But this past Monday I realized that we’re both here in this same city right now, so maybe we should also just get together, no? So I texted her and asked her if she wanted to take a walk down to the merkaz with me to get some food later that day, for the express purpose of hanging out but also—and this is the honest to goodness truth—because I was straight up in the mood of falafel. And I could have gone myself, but everything is always better with a friend by your side. In the end, Monday didn’t work for us (for a couple of reasons, but the Red Alert in the middle of the afternoon was certainly a factor), and we arranged to go instead on Tuesday evening for dinner. (I still wanted that falafel.)
It was so good. Not the falafel, although it was indeed delicious and I was indeed a happy camper, but our getting together. It was so, so good, and so, so necessary. I did not realize how much I needed to just hang out with a friend until we did. We didn’t even do anything noteworthy. We walked down through the city streets, because I like to have my boots on the ground whenever I’m in Israel. We talked about the shape of life right now, what we’ve been living and experiencing and feeling. We got ourselves dinner and genuinely enjoyed our conversations, laughing and smiling with ease in a way that we hadn’t been able to in a while. On the way out, we stopped in a couple of stores because she needed to pick up a few things. In fact, while we were in the produce store I found the tomatoes I’d been looking for to make matbucha properly (I’d made it already over chag but it was the wrong tomatoes, so the whole flavor profile was off and I promised a redo). On our walk back home, we watched a serious catfight go down (a literal catfight. Between cats. Not teenage girls. Gotta love Israel). We stopped at the top of a street with a beautiful view of the city, with a gorgeous crescent moon hanging over the cityscape spread out before us. We didn’t do anything notable. We didn’t do anything out of the ordinary. But that was what made it so good. We just got together. We just talked. We just enjoyed.

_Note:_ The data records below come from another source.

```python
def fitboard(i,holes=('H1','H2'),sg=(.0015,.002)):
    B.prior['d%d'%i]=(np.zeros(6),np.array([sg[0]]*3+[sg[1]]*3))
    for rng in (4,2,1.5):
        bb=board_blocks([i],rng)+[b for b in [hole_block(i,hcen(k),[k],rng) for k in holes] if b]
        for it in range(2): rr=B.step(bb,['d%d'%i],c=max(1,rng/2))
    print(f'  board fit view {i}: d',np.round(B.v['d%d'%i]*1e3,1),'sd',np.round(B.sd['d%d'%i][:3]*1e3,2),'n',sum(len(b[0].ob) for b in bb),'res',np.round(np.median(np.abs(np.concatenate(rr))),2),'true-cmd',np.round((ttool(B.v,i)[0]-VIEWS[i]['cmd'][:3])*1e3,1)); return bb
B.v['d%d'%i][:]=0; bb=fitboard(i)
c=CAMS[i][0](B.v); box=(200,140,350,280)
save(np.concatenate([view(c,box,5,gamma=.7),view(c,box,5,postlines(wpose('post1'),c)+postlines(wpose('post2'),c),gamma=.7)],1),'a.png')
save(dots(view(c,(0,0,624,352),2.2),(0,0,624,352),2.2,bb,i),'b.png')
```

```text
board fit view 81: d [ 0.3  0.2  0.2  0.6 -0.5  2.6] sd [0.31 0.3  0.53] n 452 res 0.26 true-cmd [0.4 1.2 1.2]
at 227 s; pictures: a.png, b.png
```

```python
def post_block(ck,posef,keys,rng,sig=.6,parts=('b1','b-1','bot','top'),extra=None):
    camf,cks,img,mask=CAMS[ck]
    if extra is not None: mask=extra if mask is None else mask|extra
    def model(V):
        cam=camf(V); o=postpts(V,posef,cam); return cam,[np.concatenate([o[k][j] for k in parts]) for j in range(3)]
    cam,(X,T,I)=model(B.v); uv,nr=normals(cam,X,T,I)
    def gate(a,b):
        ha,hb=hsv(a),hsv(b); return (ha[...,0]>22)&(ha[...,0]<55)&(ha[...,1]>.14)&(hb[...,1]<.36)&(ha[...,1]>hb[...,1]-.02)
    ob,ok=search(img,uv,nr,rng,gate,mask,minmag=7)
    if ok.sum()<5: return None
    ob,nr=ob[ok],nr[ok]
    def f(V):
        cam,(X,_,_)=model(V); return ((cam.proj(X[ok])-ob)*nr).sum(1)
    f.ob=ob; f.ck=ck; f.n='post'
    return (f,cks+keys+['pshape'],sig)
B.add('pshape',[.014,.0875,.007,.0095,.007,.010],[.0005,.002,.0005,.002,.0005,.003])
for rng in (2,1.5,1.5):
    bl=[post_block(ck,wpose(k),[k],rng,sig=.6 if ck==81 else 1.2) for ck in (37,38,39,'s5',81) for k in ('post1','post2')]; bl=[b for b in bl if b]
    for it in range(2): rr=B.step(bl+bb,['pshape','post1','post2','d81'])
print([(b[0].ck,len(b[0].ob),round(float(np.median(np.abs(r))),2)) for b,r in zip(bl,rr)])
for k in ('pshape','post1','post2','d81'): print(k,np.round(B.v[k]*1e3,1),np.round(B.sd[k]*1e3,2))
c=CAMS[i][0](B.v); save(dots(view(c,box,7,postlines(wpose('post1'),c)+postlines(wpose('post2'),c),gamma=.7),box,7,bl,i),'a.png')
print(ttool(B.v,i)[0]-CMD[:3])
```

The thing about grief is that it can be very isolating. Pain and fear are the same way. And those feelings can be very quickly intensified when living within the shadow of war with all the added stressors that come along with it. Like the rocket attacks. Or the worry for your loved ones who are off fighting. Little things like that, you know? Because it’s your fear. It’s your worry. And someone else might be afraid and worried, too, but it’s different because, well, it just is. And it’s easy to get stuck in that isolating loop, it’s easy to forget that right now we’re all experiencing the same thing. (I found it funny, actually: At some point while we were out, there was a barrage of rockets sent over from Gaza into Israel, including a few directed at an area not too far from here, which meant some very loud explosions in very close proximity. And with each explosion, we—and everyone else who was out—would pause for a second, look in the direction of the sound, which was the sound of the Iron Dome in action, wait a heartbeat to see if we were about to have a Red Alert siren, and then go back to whatever conversation was happening before.) So the particular details of everyone’s specific circumstances may look different, like the fact that my friend hears so many less sounds than we do, but our living experience right now is the same, and the burden of what we are feeling becomes that much easier to bear when we don’t shoulder it ourselves.
So it wasn’t just an enjoyable evening. It was an important reminder for me, and so I share it with you: Lean on your people. Let them help you. And more than that: Keep them close. Cherish them for who they are and how they enrich your life. The lives that were so suddenly and horrifically taken from us remind us of the fragility of life, but they should not lead us to despair. They should lead us to keeping our people that much closer. To tightening the connections that bind us. To keeping our friends close and our families closer, to using our support systems, to remembering that we all belong to the greater family of the Jewish people and that we, as a people, are in this together.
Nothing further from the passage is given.